Let’s try a few more variations controlled by the script’s command-line flags.
$ sudo ./krack-test-client.py --group
$ sudo ./krack-test-client.py --tptk
$ sudo ./krack-test-client.py --tptk-rand
But of course, nothing works. Did we really put in all that effort for nothing?
Sure enough, I easily found a vulnerable device of my own—a phone running Android 7.0 that last received an update in July 2018. You can definitely still find these in the wild.
Connect the smartphone to testnetwork and see what our script reports. After a few seconds, it says Android is vulnerable to a group key reinstallation during the four-way handshake.
We did it!

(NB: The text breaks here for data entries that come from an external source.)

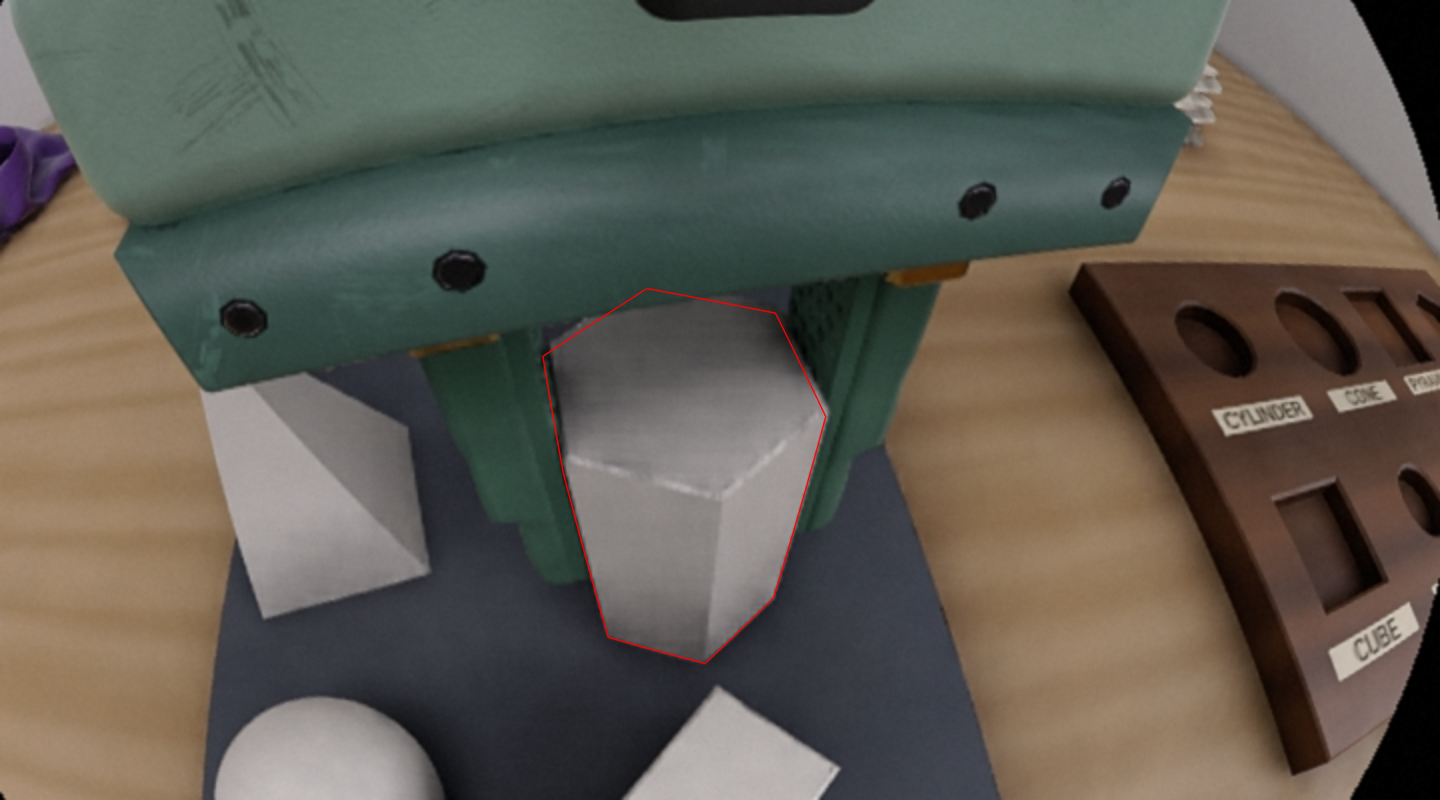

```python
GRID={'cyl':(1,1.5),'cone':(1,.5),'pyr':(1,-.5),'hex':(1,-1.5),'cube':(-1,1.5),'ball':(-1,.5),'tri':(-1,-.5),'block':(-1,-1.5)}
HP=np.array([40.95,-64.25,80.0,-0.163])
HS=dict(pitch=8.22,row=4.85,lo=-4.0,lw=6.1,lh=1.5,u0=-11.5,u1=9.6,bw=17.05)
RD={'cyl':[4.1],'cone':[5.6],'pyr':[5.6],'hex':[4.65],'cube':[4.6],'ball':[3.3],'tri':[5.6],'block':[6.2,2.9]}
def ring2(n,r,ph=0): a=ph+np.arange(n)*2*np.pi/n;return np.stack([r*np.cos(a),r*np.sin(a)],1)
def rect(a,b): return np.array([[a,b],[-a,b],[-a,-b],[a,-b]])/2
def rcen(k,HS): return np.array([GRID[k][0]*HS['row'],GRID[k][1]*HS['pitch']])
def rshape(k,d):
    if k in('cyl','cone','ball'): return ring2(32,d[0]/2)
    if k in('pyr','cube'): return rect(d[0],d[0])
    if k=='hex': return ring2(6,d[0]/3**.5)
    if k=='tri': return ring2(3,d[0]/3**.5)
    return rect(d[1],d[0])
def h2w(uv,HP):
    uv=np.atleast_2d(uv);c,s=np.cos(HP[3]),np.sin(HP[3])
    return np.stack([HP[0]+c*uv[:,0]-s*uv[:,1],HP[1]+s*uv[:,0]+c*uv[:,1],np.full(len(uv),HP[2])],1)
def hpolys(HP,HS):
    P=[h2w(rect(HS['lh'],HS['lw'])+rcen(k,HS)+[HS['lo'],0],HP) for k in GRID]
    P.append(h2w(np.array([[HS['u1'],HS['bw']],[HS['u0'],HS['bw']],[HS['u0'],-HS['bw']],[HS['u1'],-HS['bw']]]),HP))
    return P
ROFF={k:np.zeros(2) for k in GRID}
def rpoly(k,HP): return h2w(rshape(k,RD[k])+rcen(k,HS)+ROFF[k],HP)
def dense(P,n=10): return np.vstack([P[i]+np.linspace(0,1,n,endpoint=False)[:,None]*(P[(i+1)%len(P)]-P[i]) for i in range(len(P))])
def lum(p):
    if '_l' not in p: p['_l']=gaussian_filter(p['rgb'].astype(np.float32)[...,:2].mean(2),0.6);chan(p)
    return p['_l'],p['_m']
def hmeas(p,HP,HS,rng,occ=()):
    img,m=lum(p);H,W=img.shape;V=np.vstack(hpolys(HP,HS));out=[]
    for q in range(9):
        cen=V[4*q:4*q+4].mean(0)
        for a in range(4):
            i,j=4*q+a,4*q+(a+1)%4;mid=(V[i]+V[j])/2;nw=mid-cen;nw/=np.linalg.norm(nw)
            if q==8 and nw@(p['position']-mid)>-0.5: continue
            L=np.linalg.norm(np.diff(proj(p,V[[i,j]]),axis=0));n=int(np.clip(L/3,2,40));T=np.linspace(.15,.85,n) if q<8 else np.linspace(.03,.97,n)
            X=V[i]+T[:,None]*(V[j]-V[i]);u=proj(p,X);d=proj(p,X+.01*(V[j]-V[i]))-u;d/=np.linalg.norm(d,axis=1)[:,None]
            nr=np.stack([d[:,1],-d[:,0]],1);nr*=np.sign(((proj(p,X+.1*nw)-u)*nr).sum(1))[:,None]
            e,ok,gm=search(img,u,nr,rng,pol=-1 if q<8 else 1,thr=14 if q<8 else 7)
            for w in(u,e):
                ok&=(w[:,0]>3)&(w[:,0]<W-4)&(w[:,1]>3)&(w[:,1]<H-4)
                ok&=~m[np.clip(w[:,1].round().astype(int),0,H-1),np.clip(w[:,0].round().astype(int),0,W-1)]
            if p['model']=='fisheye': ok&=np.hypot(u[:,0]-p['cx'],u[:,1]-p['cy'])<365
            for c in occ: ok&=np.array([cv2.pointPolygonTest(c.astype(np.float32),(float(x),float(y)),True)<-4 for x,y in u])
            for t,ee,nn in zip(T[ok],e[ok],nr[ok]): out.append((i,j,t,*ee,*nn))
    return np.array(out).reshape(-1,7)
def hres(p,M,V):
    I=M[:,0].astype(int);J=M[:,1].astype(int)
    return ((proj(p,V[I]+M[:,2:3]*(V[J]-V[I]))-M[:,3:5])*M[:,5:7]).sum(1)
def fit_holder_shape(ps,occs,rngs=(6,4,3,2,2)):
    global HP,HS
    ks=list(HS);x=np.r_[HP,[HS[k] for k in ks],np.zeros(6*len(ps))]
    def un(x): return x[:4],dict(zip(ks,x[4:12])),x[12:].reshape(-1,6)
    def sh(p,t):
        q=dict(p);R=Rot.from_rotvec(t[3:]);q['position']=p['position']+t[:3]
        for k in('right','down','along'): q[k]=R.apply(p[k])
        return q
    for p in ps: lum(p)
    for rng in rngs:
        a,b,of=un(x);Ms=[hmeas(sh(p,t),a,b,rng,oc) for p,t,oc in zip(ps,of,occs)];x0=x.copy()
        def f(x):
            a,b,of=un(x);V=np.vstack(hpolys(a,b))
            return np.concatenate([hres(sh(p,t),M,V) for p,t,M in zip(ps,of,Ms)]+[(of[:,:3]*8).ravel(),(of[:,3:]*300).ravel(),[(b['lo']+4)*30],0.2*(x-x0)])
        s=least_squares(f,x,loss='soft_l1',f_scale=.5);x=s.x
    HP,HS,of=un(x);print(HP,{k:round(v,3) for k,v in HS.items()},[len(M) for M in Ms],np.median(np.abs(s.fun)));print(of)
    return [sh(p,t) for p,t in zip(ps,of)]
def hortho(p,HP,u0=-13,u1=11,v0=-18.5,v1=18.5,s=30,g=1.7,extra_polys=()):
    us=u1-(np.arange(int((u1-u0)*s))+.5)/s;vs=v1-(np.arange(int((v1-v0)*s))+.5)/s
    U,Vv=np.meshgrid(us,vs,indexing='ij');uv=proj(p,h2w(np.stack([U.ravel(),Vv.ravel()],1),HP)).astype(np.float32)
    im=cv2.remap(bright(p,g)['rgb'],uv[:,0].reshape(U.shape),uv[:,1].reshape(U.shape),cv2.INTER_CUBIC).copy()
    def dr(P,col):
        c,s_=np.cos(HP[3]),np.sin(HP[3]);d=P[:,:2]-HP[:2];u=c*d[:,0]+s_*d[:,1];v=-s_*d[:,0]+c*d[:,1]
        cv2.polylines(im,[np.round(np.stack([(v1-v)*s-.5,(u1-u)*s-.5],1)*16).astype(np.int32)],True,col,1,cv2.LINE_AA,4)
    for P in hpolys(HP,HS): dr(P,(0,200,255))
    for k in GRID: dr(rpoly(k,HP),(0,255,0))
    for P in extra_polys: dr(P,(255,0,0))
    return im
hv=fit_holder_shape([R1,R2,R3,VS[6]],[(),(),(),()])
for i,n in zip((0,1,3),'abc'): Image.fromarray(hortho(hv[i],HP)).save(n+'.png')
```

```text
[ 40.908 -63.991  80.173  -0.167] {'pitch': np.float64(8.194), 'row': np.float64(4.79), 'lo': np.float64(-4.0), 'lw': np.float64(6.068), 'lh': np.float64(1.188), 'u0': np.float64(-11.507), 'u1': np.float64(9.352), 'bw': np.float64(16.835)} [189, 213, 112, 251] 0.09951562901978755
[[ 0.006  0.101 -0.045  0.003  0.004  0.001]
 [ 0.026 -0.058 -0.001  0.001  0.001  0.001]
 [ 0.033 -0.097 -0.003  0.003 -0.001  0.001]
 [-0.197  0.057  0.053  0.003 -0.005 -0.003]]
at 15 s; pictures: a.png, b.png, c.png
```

From here, you can fire up Wireshark and start sniffing packets. Overall, the experiment showed that KRACK is still a very real problem, and the attack works.
How to protect yourself?
It turns out that almost any device on almost any Wi‑Fi network can be compromised using KRACK. That sounds scary, but—as with any other attack—it’s not the end of the world. Here are a couple of tips to protect yourself against KRACK:
- First, make sure the site is using HTTPS (look for the padlock in the address bar). With HTTPS, KRACK can’t decrypt your traffic.
- Second, always install the latest security updates.
And of course, for sensitive sessions you can skip wireless entirely. Or use a VPN—it gives you end-to-end encryption between the client and the server.
[ Does WPA3 protect against KRACK?On June 27, 2018, the Wi‑Fi Alliance announced it had finalized the new WPA3 security standard. WPA3 is both a new security protocol and the name of the corresponding certification program.
The designers of WPA3 set out to fix the architectural flaws exposed by KRACK. Since the core weakness was in the four-way handshake, WPA3 mandates a more robust authentication and key exchange method—SAE (Simultaneous Authentication of Equals), also known as Dragonfly.
The SAE (Simultaneous Authentication of Equals) mechanism has already been used in mesh networks and is specified in the IEEE 802.11s standard. It is based on the Diffie–Hellman key exchange using finite cyclic groups.
SEA belongs to the PAKE family of protocols and provides an interactive method by which two or more parties establish cryptographic keys based on a password known to one or more of them. The resulting session key that each side uses to authenticate the connection is derived from the password, the keys, and both parties’ MAC addresses. If one party’s key is compromised, it does not compromise the session key. And even if an attacker learns the password, they still won’t be able to decrypt the packets.
Another WPA3 enhancement is support for PMF (Protected Management Frames), which safeguards the integrity of management traffic. In the future, PMF support will also become mandatory for WPA2.
However, the fact that WPA3 is backward-compatible with WPA2 has already drawn criticism from Mathy Vanhoef, the researcher behind the KRACK attack. He believes there will be a way to bypass Protected Management Frames (PMF) to forcibly disconnect a client from the network.
While adopting SAE will make dictionary attacks harder, it won’t eliminate them—only prolong them—and in open networks an attacker can still set up their own access point to bypass protections and intercept traffic.
What’s more, WPA3 requires hardware support; you can’t just add it with a firmware update. As a result, widespread adoption will take years—and infosec researchers aren’t standing still.